Jensen Huang, Nvidia chief executive officer (CEO), said there are "no ongoing discussions" on exporting the company's latest artificial intelligence (AI) semiconductor "Blackwell" to China.
According to Reuters and Bloomberg on the 7th, Huang, who visited Tainan, Taiwan, to meet with semiconductor foundry manufacturer Taiwan Semiconductor Manufacturing Co. (TSMC), told reporters upon arrival that this was the case.
He said, "We currently have no plans to ship products to China," adding, "When Nvidia products reenter the Chinese market depends on China's decision." He added, "We hope China will change its policy."
According to the Wall Street Journal (WSJ) and others recently, Huang reportedly lobbied U.S. President Donald Trump to allow semiconductor exports to China up until just before the U.S.-China summit on the 30th of last month.
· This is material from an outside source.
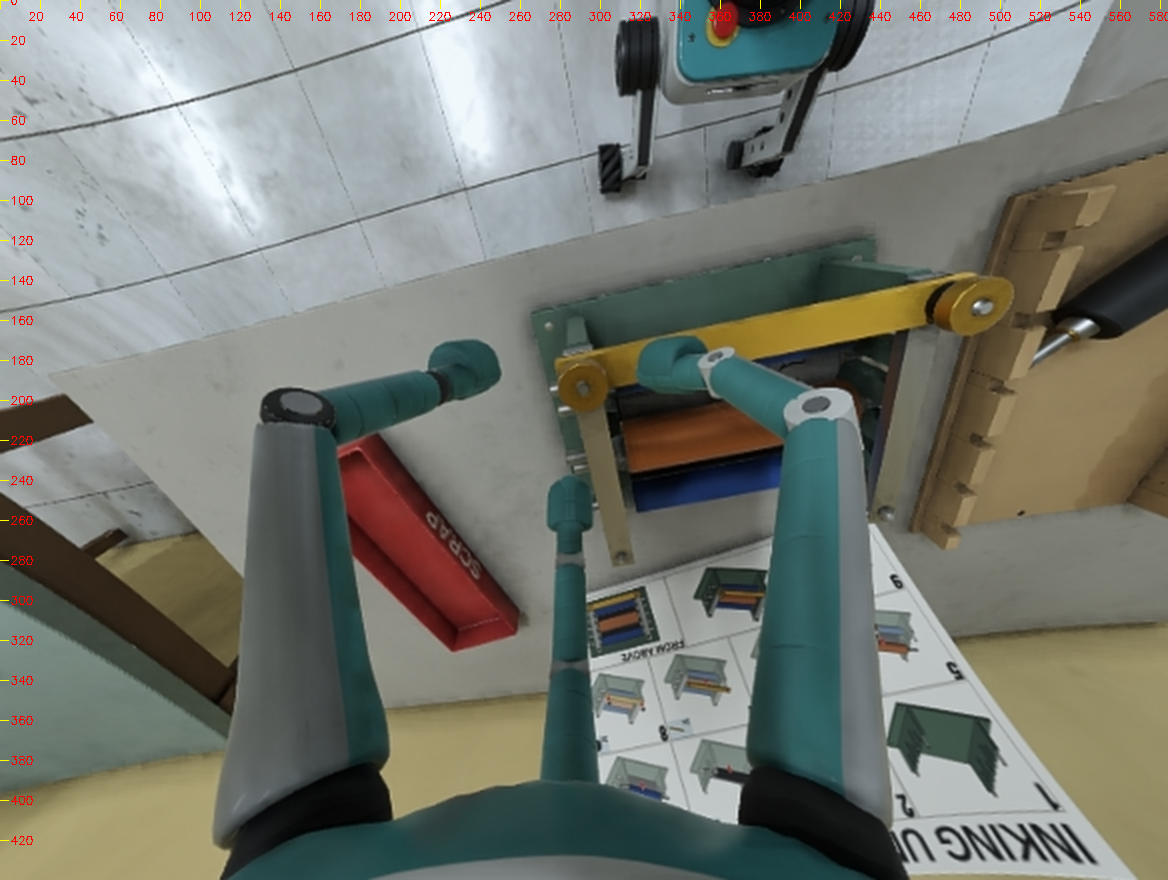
Huang has long emphasized the importance of the Chinese market, saying "about half of the world's AI researchers are in China."
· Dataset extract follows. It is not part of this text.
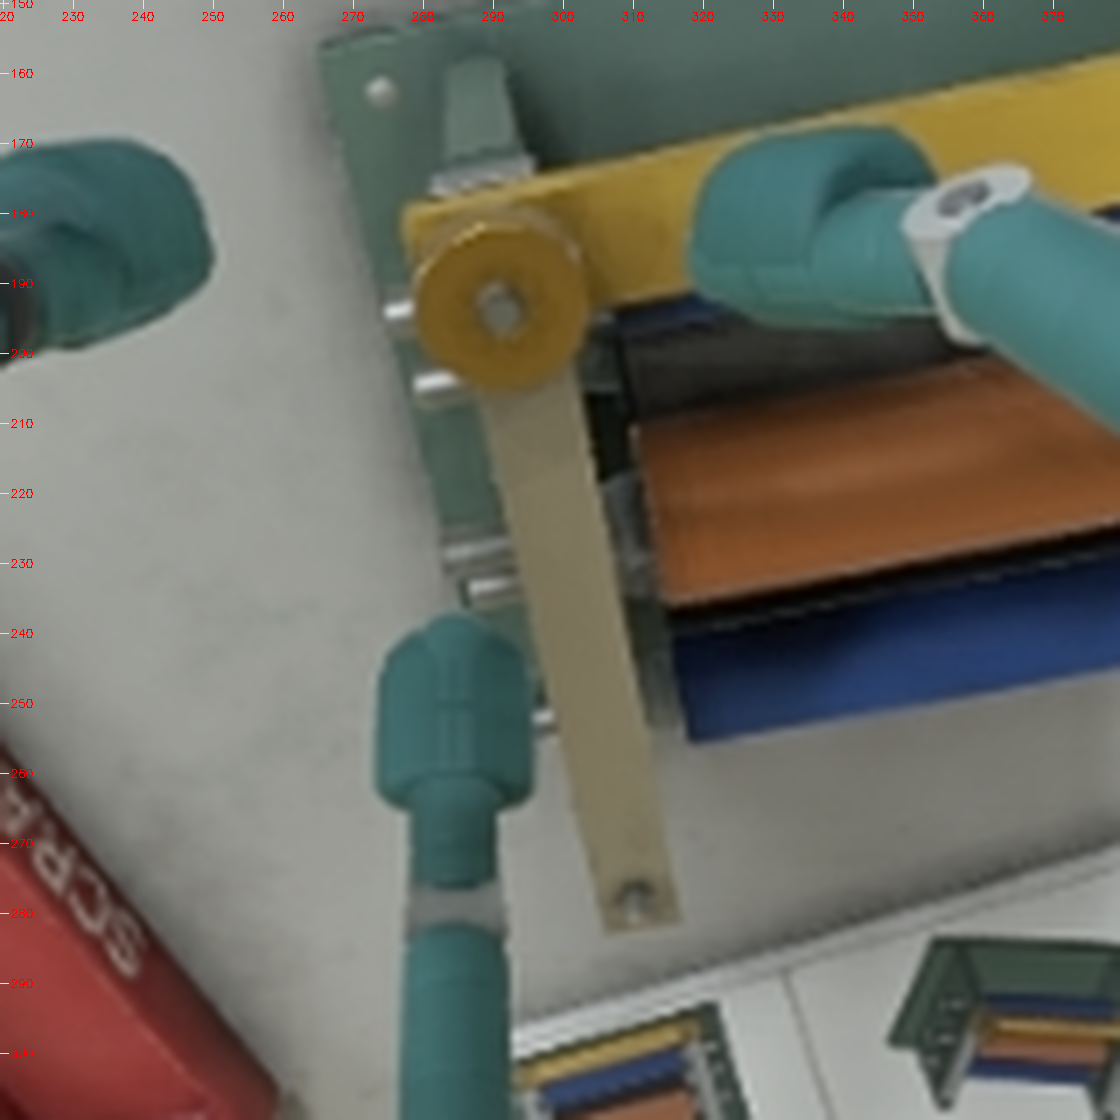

Regarding his recent remark that "China will beat the United States in the AI race," Huang said, "That's not what I meant," explaining, "What I said was that China has very advanced AI technology and many AI researchers."
He noted that 50% of the world's AI researchers are in China and that the most popular open-source AI models also come from China, stressing that "because China is moving very fast, the United States must continue to move unbelievably fast."
Huang said at the developers conference (GTC) held in Washington, D.C., in the United States at the end of last month that AI chip sales in China had fallen to "0."
The Trump administration in April this year banned exports of Nvidia's lower-spec semiconductor for China, the "H20." Three months later, the measure was lifted, but China subsequently raised security-related concerns and banned imports of the chip. In response, Nvidia prepared the "B30," a China-bound semiconductor with reduced Blackwell performance, but the Trump administration also rejected that.
Asked what he thought about Tesla CEO Elon Musk planning to build a semiconductor fab (factory), Huang said that while it is "a very important technology and demand is extremely high," building leading-edge semiconductor production capabilities like TSMC's is exceedingly difficult.